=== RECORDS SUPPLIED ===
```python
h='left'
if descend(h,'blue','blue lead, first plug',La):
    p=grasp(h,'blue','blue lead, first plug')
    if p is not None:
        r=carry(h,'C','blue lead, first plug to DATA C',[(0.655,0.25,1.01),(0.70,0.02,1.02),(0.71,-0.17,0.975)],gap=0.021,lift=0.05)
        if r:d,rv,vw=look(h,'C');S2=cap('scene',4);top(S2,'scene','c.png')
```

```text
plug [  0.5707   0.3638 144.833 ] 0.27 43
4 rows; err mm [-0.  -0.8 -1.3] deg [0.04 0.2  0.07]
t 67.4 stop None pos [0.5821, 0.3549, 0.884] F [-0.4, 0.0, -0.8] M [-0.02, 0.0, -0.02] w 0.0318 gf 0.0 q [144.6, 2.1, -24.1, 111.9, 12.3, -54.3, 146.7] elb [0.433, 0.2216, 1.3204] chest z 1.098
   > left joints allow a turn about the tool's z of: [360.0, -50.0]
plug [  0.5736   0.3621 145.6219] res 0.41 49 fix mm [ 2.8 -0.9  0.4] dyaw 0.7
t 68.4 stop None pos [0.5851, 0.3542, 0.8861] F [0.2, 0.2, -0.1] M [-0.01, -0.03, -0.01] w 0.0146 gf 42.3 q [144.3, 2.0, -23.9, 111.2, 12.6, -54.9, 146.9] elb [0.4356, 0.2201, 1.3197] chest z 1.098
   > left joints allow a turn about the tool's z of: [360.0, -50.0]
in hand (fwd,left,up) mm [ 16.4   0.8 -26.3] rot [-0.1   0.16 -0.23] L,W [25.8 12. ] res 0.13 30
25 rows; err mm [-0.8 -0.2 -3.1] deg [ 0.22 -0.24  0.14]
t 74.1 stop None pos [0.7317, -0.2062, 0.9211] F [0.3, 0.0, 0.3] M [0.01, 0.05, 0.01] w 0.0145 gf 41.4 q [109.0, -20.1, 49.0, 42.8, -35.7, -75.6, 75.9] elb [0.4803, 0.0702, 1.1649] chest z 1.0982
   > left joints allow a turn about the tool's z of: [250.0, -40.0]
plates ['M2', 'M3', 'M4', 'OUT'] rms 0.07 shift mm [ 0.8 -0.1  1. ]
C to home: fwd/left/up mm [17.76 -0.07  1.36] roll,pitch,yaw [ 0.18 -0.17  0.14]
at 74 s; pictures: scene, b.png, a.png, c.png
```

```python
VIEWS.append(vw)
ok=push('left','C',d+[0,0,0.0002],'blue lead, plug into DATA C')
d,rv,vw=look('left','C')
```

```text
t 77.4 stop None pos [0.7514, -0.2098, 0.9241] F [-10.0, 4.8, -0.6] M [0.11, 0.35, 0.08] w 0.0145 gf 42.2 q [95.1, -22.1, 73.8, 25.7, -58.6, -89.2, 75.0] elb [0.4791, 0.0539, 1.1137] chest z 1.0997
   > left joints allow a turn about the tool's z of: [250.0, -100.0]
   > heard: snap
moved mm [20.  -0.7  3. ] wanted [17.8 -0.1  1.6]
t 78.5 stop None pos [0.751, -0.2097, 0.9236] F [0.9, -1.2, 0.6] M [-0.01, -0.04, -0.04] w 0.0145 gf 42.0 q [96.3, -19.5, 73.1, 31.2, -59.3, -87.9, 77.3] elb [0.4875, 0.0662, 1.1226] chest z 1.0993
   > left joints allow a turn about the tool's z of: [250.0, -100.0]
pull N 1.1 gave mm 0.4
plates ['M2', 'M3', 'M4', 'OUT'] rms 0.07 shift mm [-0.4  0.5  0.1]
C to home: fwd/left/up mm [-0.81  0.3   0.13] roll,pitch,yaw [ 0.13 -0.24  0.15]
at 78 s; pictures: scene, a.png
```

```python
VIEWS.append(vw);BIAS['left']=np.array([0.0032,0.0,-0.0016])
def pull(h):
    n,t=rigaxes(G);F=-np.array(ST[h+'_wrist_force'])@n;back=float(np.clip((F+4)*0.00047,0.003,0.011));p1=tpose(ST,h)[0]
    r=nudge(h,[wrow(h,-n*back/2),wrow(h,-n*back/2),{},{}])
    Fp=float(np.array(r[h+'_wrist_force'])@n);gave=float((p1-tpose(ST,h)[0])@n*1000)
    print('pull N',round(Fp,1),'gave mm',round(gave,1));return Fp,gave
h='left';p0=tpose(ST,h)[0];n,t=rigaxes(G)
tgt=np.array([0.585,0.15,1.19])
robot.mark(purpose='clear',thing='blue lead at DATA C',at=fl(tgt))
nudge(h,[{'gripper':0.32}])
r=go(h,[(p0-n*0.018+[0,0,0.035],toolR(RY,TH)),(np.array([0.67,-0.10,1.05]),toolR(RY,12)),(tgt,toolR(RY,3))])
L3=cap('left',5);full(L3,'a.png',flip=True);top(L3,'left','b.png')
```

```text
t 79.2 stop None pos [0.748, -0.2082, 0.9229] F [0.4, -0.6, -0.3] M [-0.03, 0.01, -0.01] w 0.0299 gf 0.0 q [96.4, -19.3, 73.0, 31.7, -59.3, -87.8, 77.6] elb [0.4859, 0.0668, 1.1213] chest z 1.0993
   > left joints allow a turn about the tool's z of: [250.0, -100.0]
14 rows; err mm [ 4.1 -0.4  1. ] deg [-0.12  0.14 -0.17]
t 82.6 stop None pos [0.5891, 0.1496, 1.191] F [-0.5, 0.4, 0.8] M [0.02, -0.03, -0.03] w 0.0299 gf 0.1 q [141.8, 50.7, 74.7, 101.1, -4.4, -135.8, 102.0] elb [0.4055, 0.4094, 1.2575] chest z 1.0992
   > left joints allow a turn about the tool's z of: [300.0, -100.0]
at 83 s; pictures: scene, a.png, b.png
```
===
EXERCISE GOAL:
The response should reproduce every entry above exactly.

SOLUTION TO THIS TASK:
```python
h='left'
if descend(h,'blue','blue lead, first plug',La):
    p=grasp(h,'blue','blue lead, first plug')
    if p is not None:
        r=carry(h,'C','blue lead, first plug to DATA C',[(0.655,0.25,1.01),(0.70,0.02,1.02),(0.71,-0.17,0.975)],gap=0.021,lift=0.05)
        if r:d,rv,vw=look(h,'C');S2=cap('scene',4);top(S2,'scene','c.png')
```

```text
plug [  0.5707   0.3638 144.833 ] 0.27 43
4 rows; err mm [-0.  -0.8 -1.3] deg [0.04 0.2  0.07]
t 67.4 stop None pos [0.5821, 0.3549, 0.884] F [-0.4, 0.0, -0.8] M [-0.02, 0.0, -0.02] w 0.0318 gf 0.0 q [144.6, 2.1, -24.1, 111.9, 12.3, -54.3, 146.7] elb [0.433, 0.2216, 1.3204] chest z 1.098
   > left joints allow a turn about the tool's z of: [360.0, -50.0]
plug [  0.5736   0.3621 145.6219] res 0.41 49 fix mm [ 2.8 -0.9  0.4] dyaw 0.7
t 68.4 stop None pos [0.5851, 0.3542, 0.8861] F [0.2, 0.2, -0.1] M [-0.01, -0.03, -0.01] w 0.0146 gf 42.3 q [144.3, 2.0, -23.9, 111.2, 12.6, -54.9, 146.9] elb [0.4356, 0.2201, 1.3197] chest z 1.098
   > left joints allow a turn about the tool's z of: [360.0, -50.0]
in hand (fwd,left,up) mm [ 16.4   0.8 -26.3] rot [-0.1   0.16 -0.23] L,W [25.8 12. ] res 0.13 30
25 rows; err mm [-0.8 -0.2 -3.1] deg [ 0.22 -0.24  0.14]
t 74.1 stop None pos [0.7317, -0.2062, 0.9211] F [0.3, 0.0, 0.3] M [0.01, 0.05, 0.01] w 0.0145 gf 41.4 q [109.0, -20.1, 49.0, 42.8, -35.7, -75.6, 75.9] elb [0.4803, 0.0702, 1.1649] chest z 1.0982
   > left joints allow a turn about the tool's z of: [250.0, -40.0]
plates ['M2', 'M3', 'M4', 'OUT'] rms 0.07 shift mm [ 0.8 -0.1  1. ]
C to home: fwd/left/up mm [17.76 -0.07  1.36] roll,pitch,yaw [ 0.18 -0.17  0.14]
at 74 s; pictures: scene, b.png, a.png, c.png
```

```python
VIEWS.append(vw)
ok=push('left','C',d+[0,0,0.0002],'blue lead, plug into DATA C')
d,rv,vw=look('left','C')
```

```text
t 77.4 stop None pos [0.7514, -0.2098, 0.9241] F [-10.0, 4.8, -0.6] M [0.11, 0.35, 0.08] w 0.0145 gf 42.2 q [95.1, -22.1, 73.8, 25.7, -58.6, -89.2, 75.0] elb [0.4791, 0.0539, 1.1137] chest z 1.0997
   > left joints allow a turn about the tool's z of: [250.0, -100.0]
   > heard: snap
moved mm [20.  -0.7  3. ] wanted [17.8 -0.1  1.6]
t 78.5 stop None pos [0.751, -0.2097, 0.9236] F [0.9, -1.2, 0.6] M [-0.01, -0.04, -0.04] w 0.0145 gf 42.0 q [96.3, -19.5, 73.1, 31.2, -59.3, -87.9, 77.3] elb [0.4875, 0.0662, 1.1226] chest z 1.0993
   > left joints allow a turn about the tool's z of: [250.0, -100.0]
pull N 1.1 gave mm 0.4
plates ['M2', 'M3', 'M4', 'OUT'] rms 0.07 shift mm [-0.4  0.5  0.1]
C to home: fwd/left/up mm [-0.81  0.3   0.13] roll,pitch,yaw [ 0.13 -0.24  0.15]
at 78 s; pictures: scene, a.png
```

```python
VIEWS.append(vw);BIAS['left']=np.array([0.0032,0.0,-0.0016])
def pull(h):
    n,t=rigaxes(G);F=-np.array(ST[h+'_wrist_force'])@n;back=float(np.clip((F+4)*0.00047,0.003,0.011));p1=tpose(ST,h)[0]
    r=nudge(h,[wrow(h,-n*back/2),wrow(h,-n*back/2),{},{}])
    Fp=float(np.array(r[h+'_wrist_force'])@n);gave=float((p1-tpose(ST,h)[0])@n*1000)
    print('pull N',round(Fp,1),'gave mm',round(gave,1));return Fp,gave
h='left';p0=tpose(ST,h)[0];n,t=rigaxes(G)
tgt=np.array([0.585,0.15,1.19])
robot.mark(purpose='clear',thing='blue lead at DATA C',at=fl(tgt))
nudge(h,[{'gripper':0.32}])
r=go(h,[(p0-n*0.018+[0,0,0.035],toolR(RY,TH)),(np.array([0.67,-0.10,1.05]),toolR(RY,12)),(tgt,toolR(RY,3))])
L3=cap('left',5);full(L3,'a.png',flip=True);top(L3,'left','b.png')
```

```text
t 79.2 stop None pos [0.748, -0.2082, 0.9229] F [0.4, -0.6, -0.3] M [-0.03, 0.01, -0.01] w 0.0299 gf 0.0 q [96.4, -19.3, 73.0, 31.7, -59.3, -87.8, 77.6] elb [0.4859, 0.0668, 1.1213] chest z 1.0993
   > left joints allow a turn about the tool's z of: [250.0, -100.0]
14 rows; err mm [ 4.1 -0.4  1. ] deg [-0.12  0.14 -0.17]
t 82.6 stop None pos [0.5891, 0.1496, 1.191] F [-0.5, 0.4, 0.8] M [0.02, -0.03, -0.03] w 0.0299 gf 0.1 q [141.8, 50.7, 74.7, 101.1, -4.4, -135.8, 102.0] elb [0.4055, 0.4094, 1.2575] chest z 1.0992
   > left joints allow a turn about the tool's z of: [300.0, -100.0]
at 83 s; pictures: scene, a.png, b.png
```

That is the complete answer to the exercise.